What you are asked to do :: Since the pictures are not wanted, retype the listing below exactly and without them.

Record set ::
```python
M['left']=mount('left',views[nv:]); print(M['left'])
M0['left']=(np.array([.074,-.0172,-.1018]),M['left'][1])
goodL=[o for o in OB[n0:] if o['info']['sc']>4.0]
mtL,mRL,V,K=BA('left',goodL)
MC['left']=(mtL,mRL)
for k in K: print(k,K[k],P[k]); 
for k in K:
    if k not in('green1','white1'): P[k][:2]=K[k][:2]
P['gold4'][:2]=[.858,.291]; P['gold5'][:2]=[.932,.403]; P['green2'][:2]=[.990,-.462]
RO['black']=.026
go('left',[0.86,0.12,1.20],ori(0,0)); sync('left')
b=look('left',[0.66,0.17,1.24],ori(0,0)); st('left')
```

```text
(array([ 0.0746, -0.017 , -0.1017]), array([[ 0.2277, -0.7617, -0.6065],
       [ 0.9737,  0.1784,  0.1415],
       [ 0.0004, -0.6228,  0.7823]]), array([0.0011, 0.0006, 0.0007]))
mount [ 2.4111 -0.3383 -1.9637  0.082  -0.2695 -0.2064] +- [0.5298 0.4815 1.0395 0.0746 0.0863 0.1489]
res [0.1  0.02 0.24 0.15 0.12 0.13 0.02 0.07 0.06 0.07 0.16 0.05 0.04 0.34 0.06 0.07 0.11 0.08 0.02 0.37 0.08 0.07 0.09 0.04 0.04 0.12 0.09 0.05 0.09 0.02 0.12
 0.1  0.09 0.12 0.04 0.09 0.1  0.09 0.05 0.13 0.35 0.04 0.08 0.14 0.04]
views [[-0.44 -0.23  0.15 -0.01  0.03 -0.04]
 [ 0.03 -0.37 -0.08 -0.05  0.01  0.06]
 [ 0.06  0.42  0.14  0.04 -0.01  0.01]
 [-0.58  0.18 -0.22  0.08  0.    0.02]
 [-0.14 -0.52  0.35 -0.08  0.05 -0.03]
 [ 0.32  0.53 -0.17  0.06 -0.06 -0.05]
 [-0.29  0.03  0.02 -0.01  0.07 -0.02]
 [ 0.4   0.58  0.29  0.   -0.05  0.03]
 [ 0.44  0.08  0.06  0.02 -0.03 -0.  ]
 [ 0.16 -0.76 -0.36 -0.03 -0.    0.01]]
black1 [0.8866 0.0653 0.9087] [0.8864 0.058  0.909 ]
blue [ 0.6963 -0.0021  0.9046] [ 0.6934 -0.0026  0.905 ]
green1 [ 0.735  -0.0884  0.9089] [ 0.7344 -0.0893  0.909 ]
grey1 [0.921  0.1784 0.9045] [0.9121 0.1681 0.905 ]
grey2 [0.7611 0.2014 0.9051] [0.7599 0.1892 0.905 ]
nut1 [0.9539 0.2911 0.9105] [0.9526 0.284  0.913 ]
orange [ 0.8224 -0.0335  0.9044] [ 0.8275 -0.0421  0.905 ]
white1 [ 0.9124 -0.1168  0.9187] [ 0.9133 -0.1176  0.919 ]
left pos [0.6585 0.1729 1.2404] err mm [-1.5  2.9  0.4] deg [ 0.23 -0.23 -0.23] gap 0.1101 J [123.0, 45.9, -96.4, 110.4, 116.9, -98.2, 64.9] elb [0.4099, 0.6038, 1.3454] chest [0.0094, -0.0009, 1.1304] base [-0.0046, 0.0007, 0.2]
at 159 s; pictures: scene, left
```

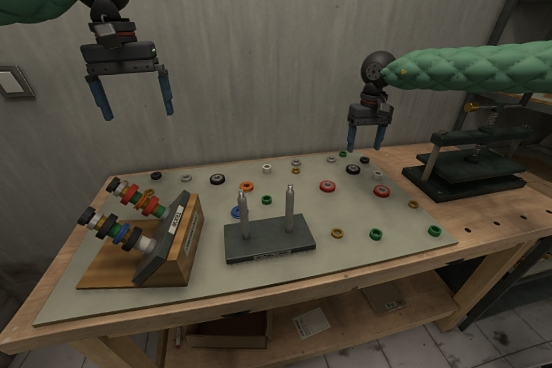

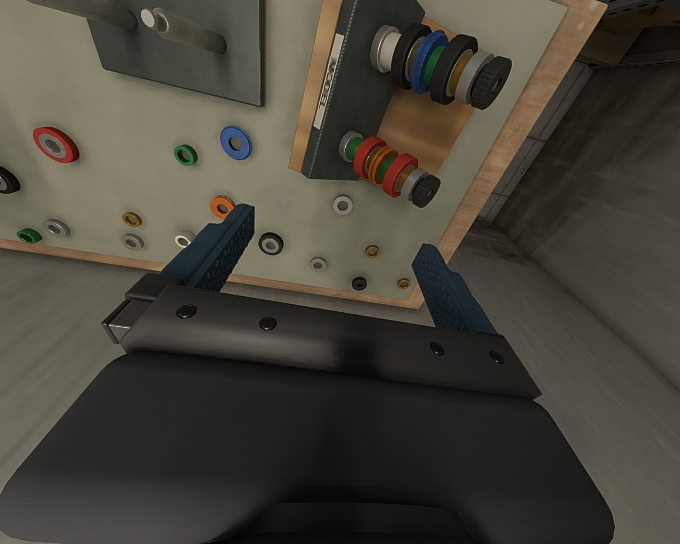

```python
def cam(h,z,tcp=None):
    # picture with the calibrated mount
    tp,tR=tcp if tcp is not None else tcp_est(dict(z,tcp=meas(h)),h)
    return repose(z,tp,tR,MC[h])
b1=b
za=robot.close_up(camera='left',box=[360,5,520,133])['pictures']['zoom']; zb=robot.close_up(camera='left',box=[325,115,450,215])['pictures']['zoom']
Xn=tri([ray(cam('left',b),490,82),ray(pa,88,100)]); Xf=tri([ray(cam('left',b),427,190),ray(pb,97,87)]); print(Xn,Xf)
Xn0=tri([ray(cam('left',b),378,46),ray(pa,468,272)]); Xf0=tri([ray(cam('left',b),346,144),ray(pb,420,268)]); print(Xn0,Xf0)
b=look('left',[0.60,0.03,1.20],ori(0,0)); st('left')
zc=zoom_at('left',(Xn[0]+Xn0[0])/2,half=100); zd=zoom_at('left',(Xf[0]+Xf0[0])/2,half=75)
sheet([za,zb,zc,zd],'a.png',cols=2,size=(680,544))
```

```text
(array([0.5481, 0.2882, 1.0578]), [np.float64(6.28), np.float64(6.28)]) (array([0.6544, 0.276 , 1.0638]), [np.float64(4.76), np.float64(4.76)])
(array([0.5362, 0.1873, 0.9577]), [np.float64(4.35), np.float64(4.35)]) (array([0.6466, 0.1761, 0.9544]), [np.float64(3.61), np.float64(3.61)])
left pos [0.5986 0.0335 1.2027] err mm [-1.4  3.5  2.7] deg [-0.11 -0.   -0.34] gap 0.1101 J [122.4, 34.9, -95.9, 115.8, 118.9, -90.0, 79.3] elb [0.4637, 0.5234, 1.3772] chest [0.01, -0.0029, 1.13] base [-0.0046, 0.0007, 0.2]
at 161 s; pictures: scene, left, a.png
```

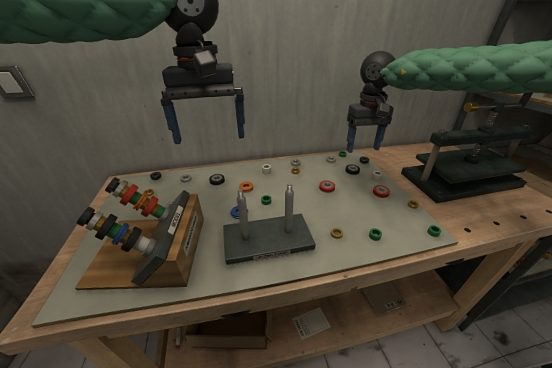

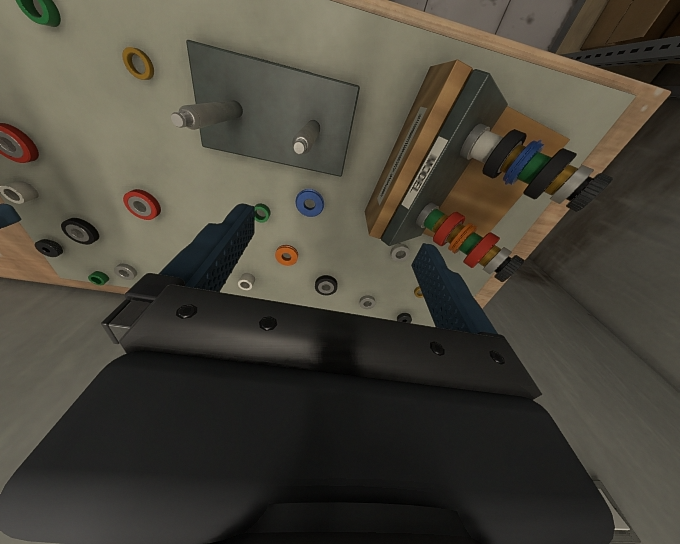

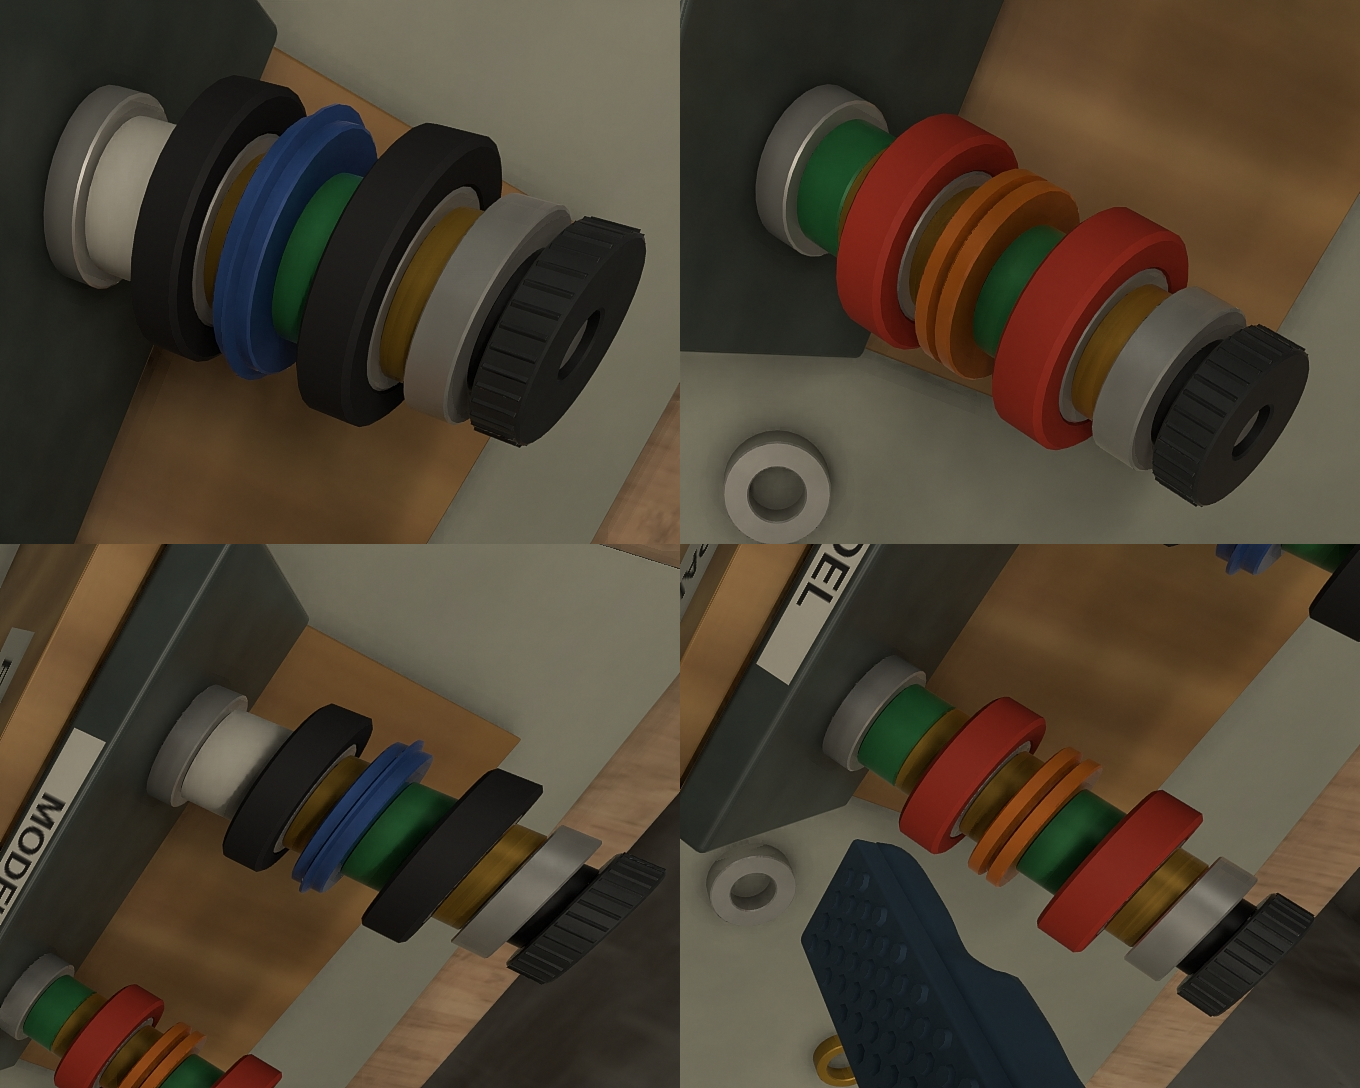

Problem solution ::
```python
M['left']=mount('left',views[nv:]); print(M['left'])
M0['left']=(np.array([.074,-.0172,-.1018]),M['left'][1])
goodL=[o for o in OB[n0:] if o['info']['sc']>4.0]
mtL,mRL,V,K=BA('left',goodL)
MC['left']=(mtL,mRL)
for k in K: print(k,K[k],P[k]); 
for k in K:
    if k not in('green1','white1'): P[k][:2]=K[k][:2]
P['gold4'][:2]=[.858,.291]; P['gold5'][:2]=[.932,.403]; P['green2'][:2]=[.990,-.462]
RO['black']=.026
go('left',[0.86,0.12,1.20],ori(0,0)); sync('left')
b=look('left',[0.66,0.17,1.24],ori(0,0)); st('left')
```

```text
(array([ 0.0746, -0.017 , -0.1017]), array([[ 0.2277, -0.7617, -0.6065],
       [ 0.9737,  0.1784,  0.1415],
       [ 0.0004, -0.6228,  0.7823]]), array([0.0011, 0.0006, 0.0007]))
mount [ 2.4111 -0.3383 -1.9637  0.082  -0.2695 -0.2064] +- [0.5298 0.4815 1.0395 0.0746 0.0863 0.1489]
res [0.1  0.02 0.24 0.15 0.12 0.13 0.02 0.07 0.06 0.07 0.16 0.05 0.04 0.34 0.06 0.07 0.11 0.08 0.02 0.37 0.08 0.07 0.09 0.04 0.04 0.12 0.09 0.05 0.09 0.02 0.12
 0.1  0.09 0.12 0.04 0.09 0.1  0.09 0.05 0.13 0.35 0.04 0.08 0.14 0.04]
views [[-0.44 -0.23  0.15 -0.01  0.03 -0.04]
 [ 0.03 -0.37 -0.08 -0.05  0.01  0.06]
 [ 0.06  0.42  0.14  0.04 -0.01  0.01]
 [-0.58  0.18 -0.22  0.08  0.    0.02]
 [-0.14 -0.52  0.35 -0.08  0.05 -0.03]
 [ 0.32  0.53 -0.17  0.06 -0.06 -0.05]
 [-0.29  0.03  0.02 -0.01  0.07 -0.02]
 [ 0.4   0.58  0.29  0.   -0.05  0.03]
 [ 0.44  0.08  0.06  0.02 -0.03 -0.  ]
 [ 0.16 -0.76 -0.36 -0.03 -0.    0.01]]
black1 [0.8866 0.0653 0.9087] [0.8864 0.058  0.909 ]
blue [ 0.6963 -0.0021  0.9046] [ 0.6934 -0.0026  0.905 ]
green1 [ 0.735  -0.0884  0.9089] [ 0.7344 -0.0893  0.909 ]
grey1 [0.921  0.1784 0.9045] [0.9121 0.1681 0.905 ]
grey2 [0.7611 0.2014 0.9051] [0.7599 0.1892 0.905 ]
nut1 [0.9539 0.2911 0.9105] [0.9526 0.284  0.913 ]
orange [ 0.8224 -0.0335  0.9044] [ 0.8275 -0.0421  0.905 ]
white1 [ 0.9124 -0.1168  0.9187] [ 0.9133 -0.1176  0.919 ]
left pos [0.6585 0.1729 1.2404] err mm [-1.5  2.9  0.4] deg [ 0.23 -0.23 -0.23] gap 0.1101 J [123.0, 45.9, -96.4, 110.4, 116.9, -98.2, 64.9] elb [0.4099, 0.6038, 1.3454] chest [0.0094, -0.0009, 1.1304] base [-0.0046, 0.0007, 0.2]
at 159 s; pictures: scene, left
```



```python
def cam(h,z,tcp=None):
    # picture with the calibrated mount
    tp,tR=tcp if tcp is not None else tcp_est(dict(z,tcp=meas(h)),h)
    return repose(z,tp,tR,MC[h])
b1=b
za=robot.close_up(camera='left',box=[360,5,520,133])['pictures']['zoom']; zb=robot.close_up(camera='left',box=[325,115,450,215])['pictures']['zoom']
Xn=tri([ray(cam('left',b),490,82),ray(pa,88,100)]); Xf=tri([ray(cam('left',b),427,190),ray(pb,97,87)]); print(Xn,Xf)
Xn0=tri([ray(cam('left',b),378,46),ray(pa,468,272)]); Xf0=tri([ray(cam('left',b),346,144),ray(pb,420,268)]); print(Xn0,Xf0)
b=look('left',[0.60,0.03,1.20],ori(0,0)); st('left')
zc=zoom_at('left',(Xn[0]+Xn0[0])/2,half=100); zd=zoom_at('left',(Xf[0]+Xf0[0])/2,half=75)
sheet([za,zb,zc,zd],'a.png',cols=2,size=(680,544))
```

```text
(array([0.5481, 0.2882, 1.0578]), [np.float64(6.28), np.float64(6.28)]) (array([0.6544, 0.276 , 1.0638]), [np.float64(4.76), np.float64(4.76)])
(array([0.5362, 0.1873, 0.9577]), [np.float64(4.35), np.float64(4.35)]) (array([0.6466, 0.1761, 0.9544]), [np.float64(3.61), np.float64(3.61)])
left pos [0.5986 0.0335 1.2027] err mm [-1.4  3.5  2.7] deg [-0.11 -0.   -0.34] gap 0.1101 J [122.4, 34.9, -95.9, 115.8, 118.9, -90.0, 79.3] elb [0.4637, 0.5234, 1.3772] chest [0.01, -0.0029, 1.13] base [-0.0046, 0.0007, 0.2]
at 161 s; pictures: scene, left, a.png
```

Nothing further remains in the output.